I’m new to the forum and relatively new to DYI computers. I built a few systems in the past year and have been so pleased by the performance that I have decided to build my own little Nextcloud server. I’ll be using a small win10 system that I just built (I know I’m in Linux land but I’ll be using win10). The specs are humble because all I want it to do is be a dropbox replacement server for me and me alone. This build features the new AMD Athlon 200GE APU, A Gigabyte B350 itx MoBo, 8gb of Crucial Balistix RAM, a small Corsair M.2 SSD for the OS, and two 2tb Seagate barracudas running in raid 1.
My question has to do with the set up. I’ve heard it was easy enough but I cant find easy to understand information for the install and setup process (especially in win10). I mean, I downloaded the “Nextcloud server” download and can’t even tell what the heck file to even install! The file that Nextcloud directed me to download has hundreds of files in it and I can’t find the executable. It kind of feels as if Nextcloud doesn’t want me/people to use their tool.
Has anyone set this up before and are you willing to send me some pointers or direct me to some directions? Again I just want to set up a single user server, that I host and then access from 2-3 other machines. I hate goolge and would like to stop using them as much as possible. I would also like to stop paying dropbox $100 a year for cloud access. Help me do this!

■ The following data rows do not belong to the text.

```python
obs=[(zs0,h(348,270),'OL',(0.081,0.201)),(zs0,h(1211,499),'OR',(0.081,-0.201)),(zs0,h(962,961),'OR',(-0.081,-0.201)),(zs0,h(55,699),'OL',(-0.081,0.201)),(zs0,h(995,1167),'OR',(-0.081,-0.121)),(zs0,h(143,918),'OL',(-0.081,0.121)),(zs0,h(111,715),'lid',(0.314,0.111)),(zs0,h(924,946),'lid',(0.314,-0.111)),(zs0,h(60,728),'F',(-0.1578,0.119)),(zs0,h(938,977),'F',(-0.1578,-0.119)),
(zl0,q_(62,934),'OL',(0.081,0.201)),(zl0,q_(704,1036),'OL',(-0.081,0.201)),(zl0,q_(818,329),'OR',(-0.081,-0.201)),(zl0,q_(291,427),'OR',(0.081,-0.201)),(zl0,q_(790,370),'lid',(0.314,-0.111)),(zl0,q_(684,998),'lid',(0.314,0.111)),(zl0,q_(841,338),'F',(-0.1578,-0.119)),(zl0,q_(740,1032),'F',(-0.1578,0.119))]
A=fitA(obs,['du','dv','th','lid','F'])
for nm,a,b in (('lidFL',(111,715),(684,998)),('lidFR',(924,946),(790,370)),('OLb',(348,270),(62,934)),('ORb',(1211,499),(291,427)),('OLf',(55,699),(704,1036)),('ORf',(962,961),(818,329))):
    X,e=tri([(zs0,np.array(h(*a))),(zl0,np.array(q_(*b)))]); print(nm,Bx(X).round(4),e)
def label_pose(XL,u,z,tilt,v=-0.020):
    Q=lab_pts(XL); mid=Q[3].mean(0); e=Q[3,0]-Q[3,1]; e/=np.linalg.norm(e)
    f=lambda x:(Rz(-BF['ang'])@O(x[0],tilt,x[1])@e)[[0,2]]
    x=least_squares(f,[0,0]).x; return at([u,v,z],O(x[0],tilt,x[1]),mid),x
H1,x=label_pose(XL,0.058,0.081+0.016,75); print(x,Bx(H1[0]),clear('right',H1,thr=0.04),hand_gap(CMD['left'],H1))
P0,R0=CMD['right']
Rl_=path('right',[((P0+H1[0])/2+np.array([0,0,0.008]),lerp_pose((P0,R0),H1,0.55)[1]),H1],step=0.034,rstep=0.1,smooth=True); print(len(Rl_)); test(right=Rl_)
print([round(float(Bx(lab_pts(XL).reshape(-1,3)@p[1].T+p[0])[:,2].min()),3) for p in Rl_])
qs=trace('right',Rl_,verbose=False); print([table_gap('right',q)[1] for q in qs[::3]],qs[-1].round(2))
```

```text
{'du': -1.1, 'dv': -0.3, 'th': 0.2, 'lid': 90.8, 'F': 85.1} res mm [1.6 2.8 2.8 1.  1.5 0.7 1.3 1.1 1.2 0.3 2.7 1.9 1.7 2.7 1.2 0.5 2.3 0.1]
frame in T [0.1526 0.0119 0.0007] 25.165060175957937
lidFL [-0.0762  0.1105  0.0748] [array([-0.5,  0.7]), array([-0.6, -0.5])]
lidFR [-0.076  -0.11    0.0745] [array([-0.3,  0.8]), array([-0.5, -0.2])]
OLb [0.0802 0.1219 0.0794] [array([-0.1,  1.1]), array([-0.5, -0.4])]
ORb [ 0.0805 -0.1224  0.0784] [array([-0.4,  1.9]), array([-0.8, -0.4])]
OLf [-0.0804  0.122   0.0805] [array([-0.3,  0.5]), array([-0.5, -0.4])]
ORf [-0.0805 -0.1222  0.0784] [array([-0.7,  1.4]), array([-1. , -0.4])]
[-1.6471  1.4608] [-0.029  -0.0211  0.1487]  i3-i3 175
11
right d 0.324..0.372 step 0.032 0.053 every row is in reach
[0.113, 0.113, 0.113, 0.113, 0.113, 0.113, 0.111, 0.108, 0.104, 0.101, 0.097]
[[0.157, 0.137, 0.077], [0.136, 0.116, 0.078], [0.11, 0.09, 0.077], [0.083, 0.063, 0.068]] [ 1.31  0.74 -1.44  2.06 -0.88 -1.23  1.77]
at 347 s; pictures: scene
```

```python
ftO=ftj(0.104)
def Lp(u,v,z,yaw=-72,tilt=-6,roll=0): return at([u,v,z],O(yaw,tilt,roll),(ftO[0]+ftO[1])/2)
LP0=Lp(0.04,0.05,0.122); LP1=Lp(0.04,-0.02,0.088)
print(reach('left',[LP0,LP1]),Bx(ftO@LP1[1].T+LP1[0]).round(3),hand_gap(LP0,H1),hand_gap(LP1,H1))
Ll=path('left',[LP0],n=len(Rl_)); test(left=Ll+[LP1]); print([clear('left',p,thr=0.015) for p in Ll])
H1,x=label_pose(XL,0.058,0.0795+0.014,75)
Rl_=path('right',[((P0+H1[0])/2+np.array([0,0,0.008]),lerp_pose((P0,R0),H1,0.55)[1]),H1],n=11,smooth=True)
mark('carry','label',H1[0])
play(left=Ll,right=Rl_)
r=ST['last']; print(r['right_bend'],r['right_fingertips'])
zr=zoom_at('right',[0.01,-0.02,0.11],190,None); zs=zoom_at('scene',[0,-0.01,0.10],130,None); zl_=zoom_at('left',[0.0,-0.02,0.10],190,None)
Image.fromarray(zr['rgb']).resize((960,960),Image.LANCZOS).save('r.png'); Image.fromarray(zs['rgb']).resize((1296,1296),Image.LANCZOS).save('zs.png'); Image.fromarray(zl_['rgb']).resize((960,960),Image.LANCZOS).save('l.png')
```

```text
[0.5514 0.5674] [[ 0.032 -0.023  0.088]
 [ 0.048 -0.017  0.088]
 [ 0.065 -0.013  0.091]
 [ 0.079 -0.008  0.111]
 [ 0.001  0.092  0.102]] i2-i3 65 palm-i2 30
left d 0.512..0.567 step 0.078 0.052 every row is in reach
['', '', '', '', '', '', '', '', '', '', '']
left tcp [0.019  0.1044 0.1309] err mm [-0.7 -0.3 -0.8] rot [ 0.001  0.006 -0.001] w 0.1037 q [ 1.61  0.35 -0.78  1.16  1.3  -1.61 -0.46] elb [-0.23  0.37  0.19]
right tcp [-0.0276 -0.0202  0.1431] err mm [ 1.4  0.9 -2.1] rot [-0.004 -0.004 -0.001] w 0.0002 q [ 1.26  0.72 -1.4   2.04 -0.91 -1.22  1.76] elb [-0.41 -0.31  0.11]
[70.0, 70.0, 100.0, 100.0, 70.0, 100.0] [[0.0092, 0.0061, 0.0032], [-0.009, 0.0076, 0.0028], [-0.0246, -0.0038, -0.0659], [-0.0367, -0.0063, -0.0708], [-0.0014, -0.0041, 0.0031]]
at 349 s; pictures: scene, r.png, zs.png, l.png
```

Ehh… I’m going to absolutely honest here, the server portion of nextcloud runs better in Linux.
If you want to run it in windows, start looking into the WAMP stack, there are prepackaged softwares out there like WAMP and XAMPP that will help you with your Nextcloud goals, but I recommend against them.
hmm if you wan’t your life not getting hard, don’t use proxmox and virtualise everthing that you can Keepo idk about nextcloud on win, test it and give us info
May as well turn the entire system into a hypervisor at that point.
Also I should address these to help you understand how nextcloud-server works better
This is likely because of a misunderstanding on your part. There is no “install” when it comes to Nextcloud-server. The files given is what is required for the web service to “run” the nextcloud-server.
So how it’d likely be done is you need to install Apache Web server (or some other of your choice), PHP, and MySQL (or some supported alternative). You then configure the basics of the web server and throw your Nextcloud files into a directory apache will read from. That is how you “install” nextcloud.
I have set this up before and I still use it today.
Most times it doesn’t really matter, but for nextcloud you’re kind of better off just using it. Or try to find an alternative to nextcloud that works on windows natively.
I highly recommend using the Docker image, especially if you’re going to run it on Windows. Running it containerized will make your life much easier, because it really isn’t optimized for Windows and there’s not much support for it.
Alternately, you can run it in a Linux virtual machine. Nextcloud even has a pre-installed VM available. You can run it in VirtualBox, which is free. This is probably your easiest solution, damn near close to one-click. The setup instructions are for Linux, but it should be doable in Windows pretty easily.
But really, your most elegant, efficient way is going to be installing a Linux server and running a Docker container on top of it.
you got that right my first experience with wamp still gives me nightmares @DoomsDayCJ installing a linux server is actually a better choice
most versions of server distros do not have a gui but are managed through a web based interface. For server performance you do not want a gui on the same machine as the servers data base as gui tends to be resource hogs.
using web based gui such as nginx or others keeps a gui interface on the workstation machine rather than the server.
nas4free, freenas, ubuntu server, zentyl server, netthesys, fedora, arch, and debian all have specific server distros but you can set up servers on just about any distro.
even windows! but i highly recommend against that.
Thanks so much everyone! All the feedback here caused me to read more. I haven’t made up my mind just yet but Win10 and Syncthing might be the best option for my use case. Let me know if y’all disagree.
With the hardware you have you might as well just install Virtualbox and then run your Nextcloud server as a virtual server.
I have an email server and Nextcloud server running in a single board x86 computer with a 2.2GHz Celeron and 4GB of RAM. Before I installed Elasticsearch for the “Full Text Search” function the server was consuming only 700MB of RAM. Now it uses a whopping 2GB.